Complete step-by-step answer:
it is given that, $\left| \beta \right| = 1$
We have to find the values of $\left| {\dfrac{{\beta - \alpha }}{{1 - \overline \alpha \beta }}} \right|$. Where α and β are complex numbers.
Step1
let $\alpha = a + ib$; a, b are the real numbers.
And $\beta = p + iq$ ; p, q are the real numbers.
Step2
Modulus of $\alpha = \left| \alpha \right| = \sqrt {{a^2} + {b^2}}$
Modulus of $\beta = \left| \beta \right| = \sqrt {{p^2} + {q^2}} = 1$
$\to {p^2} + {q^2} = 1$
Step 3
Conjugate of \alpha = \mathop {\alpha = a - ib}\limits^\\_
Step4
Now, $\left| {\dfrac{{\beta - \alpha }}{{1 - \overline \alpha \beta }}} \right|$ = $\dfrac{{\left| {\beta - \alpha } \right|}}{{\left| {1 - \overline {\alpha \beta } } \right|}}$
On putting values of $\alpha \& \beta$, we get
$= \dfrac{{\left| {(p + iq) - (a + ib)} \right|}}{{\left| {1 - (a - ib)(p + iq)} \right|}}$
$= \dfrac{{\left| {p + iq - a - ib} \right|}}{{\left| {1 - ap - aqi + bpi - bq)} \right|}}$
Separating Real and Imaginary parts,
$= \dfrac{{\left| {(p - a) + (q - b)i} \right|}}{{\left| {(1 - ap - bq)(aq - bp)i} \right|}}$
Using formula of modulus of complex number,
$= \dfrac{{\sqrt {{{(p - a)}^2} + {{(q - b)}^2}} }}{{\sqrt {{{(i - ap - bq)}^2} + {{(aq - bp)}^2}} }}$
$= \dfrac{{\sqrt {{p^2} + {a^2} - 2pa + {q^2} + {b^2} - 2qb} }}{{\sqrt {1 + {a^2}{p^2} + {b^2}{q^2} - 2ap - 2bq + 2apqb + } {a^2}{q^2} + {b^2}{q^2} - 2aqbp}}$
On combining quantities according to identities,
$= \dfrac{{\sqrt {{p^2} + {q^2} + {b^2} + {a^2} - 2pa - 2qb} }}{{\sqrt {1 + {a^2}({p^2} + {q^2}) - ({p^2} + {q^2}){b^2} - 2ap - 2bq} }}$
$\Rightarrow$ $\dfrac{{{{\left[ {1 + {a^2} + {b^2} - 2pa - 2qb} \right]}^{\dfrac{1}{2}}}}}{{{{[1 + {a^2} + {b^2} - 2ap - 2bq]}^{\dfrac{1}{2}}}}} = 1$

Note: In case of complex numbers , modulus and conjugate are the two of the main properties of complex numbers.
In step1; we have just assigned the general values of α and β .
In step 2; moduli of α and β have been calculated.

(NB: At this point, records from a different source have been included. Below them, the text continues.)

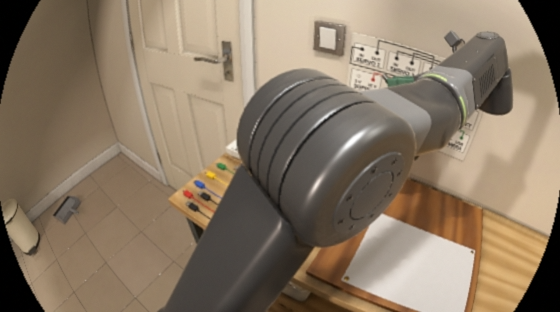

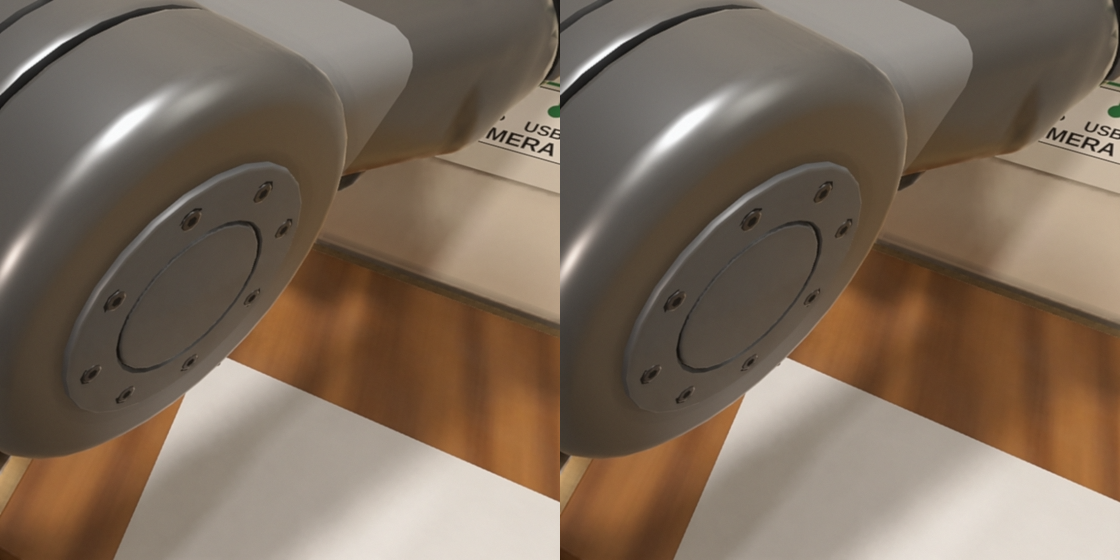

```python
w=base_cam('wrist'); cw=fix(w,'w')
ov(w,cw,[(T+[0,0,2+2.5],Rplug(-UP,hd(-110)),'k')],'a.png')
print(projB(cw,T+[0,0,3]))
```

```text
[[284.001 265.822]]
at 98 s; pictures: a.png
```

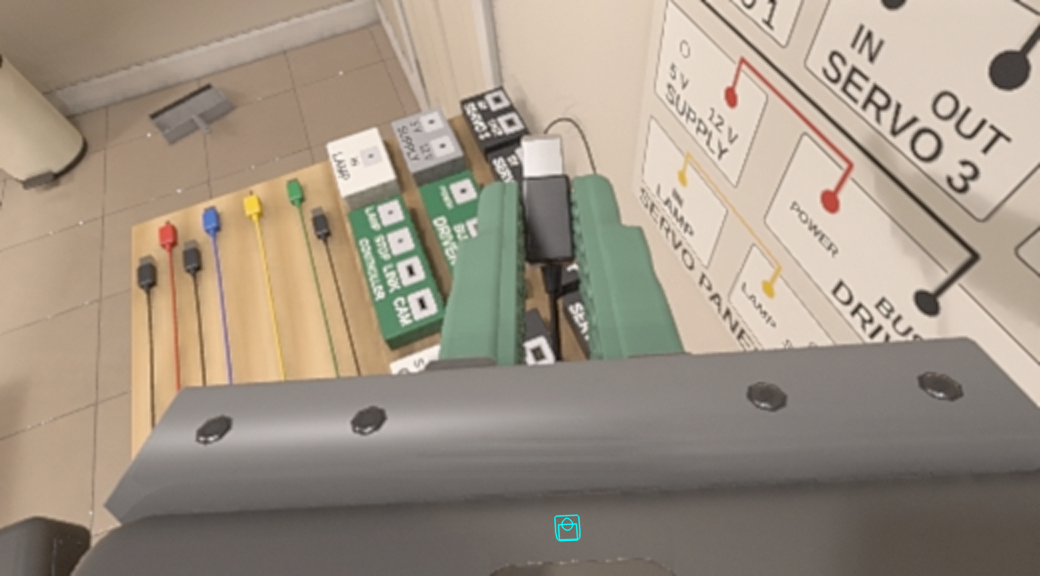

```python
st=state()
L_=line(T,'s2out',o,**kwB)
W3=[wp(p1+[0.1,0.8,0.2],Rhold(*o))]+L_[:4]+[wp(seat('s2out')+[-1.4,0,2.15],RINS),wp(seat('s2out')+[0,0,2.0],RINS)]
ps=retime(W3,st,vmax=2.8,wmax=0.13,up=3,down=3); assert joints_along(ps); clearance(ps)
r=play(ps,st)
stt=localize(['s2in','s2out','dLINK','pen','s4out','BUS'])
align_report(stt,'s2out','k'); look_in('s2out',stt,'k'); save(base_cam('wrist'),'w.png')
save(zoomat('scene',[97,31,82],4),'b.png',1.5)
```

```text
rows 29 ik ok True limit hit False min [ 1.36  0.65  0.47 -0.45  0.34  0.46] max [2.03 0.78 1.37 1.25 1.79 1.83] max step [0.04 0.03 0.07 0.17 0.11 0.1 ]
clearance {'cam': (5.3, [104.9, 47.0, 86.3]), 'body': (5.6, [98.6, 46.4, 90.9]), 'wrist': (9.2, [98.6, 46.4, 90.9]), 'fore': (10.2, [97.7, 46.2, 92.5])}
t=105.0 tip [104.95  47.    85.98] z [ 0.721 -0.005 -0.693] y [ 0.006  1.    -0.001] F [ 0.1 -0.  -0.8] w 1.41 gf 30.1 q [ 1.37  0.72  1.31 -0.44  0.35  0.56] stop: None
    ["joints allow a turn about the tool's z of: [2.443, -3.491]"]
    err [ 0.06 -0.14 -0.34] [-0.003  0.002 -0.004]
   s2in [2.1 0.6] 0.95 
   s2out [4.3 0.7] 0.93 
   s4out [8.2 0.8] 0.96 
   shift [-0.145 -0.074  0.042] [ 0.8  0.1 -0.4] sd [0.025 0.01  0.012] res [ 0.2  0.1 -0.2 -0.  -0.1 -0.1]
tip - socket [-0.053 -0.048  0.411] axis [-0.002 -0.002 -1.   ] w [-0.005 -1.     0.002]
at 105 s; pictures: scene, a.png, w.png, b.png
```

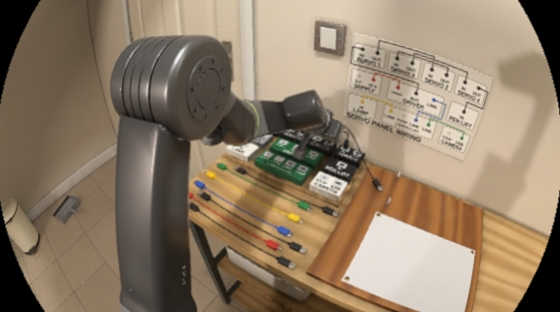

In step 3; conjugates of α are calculated.
In step 4; the values from step 1, 2& 3 are substituted.
The given values of $\left| \beta \right| = 1$ Is also substituted.
Hence, the value of $\left| {\dfrac{{\beta - \alpha }}{{1 - \overline \alpha \beta }}} \right|$ Is 1.
When α and β are complex numbers and $\left| \beta \right| = 1$.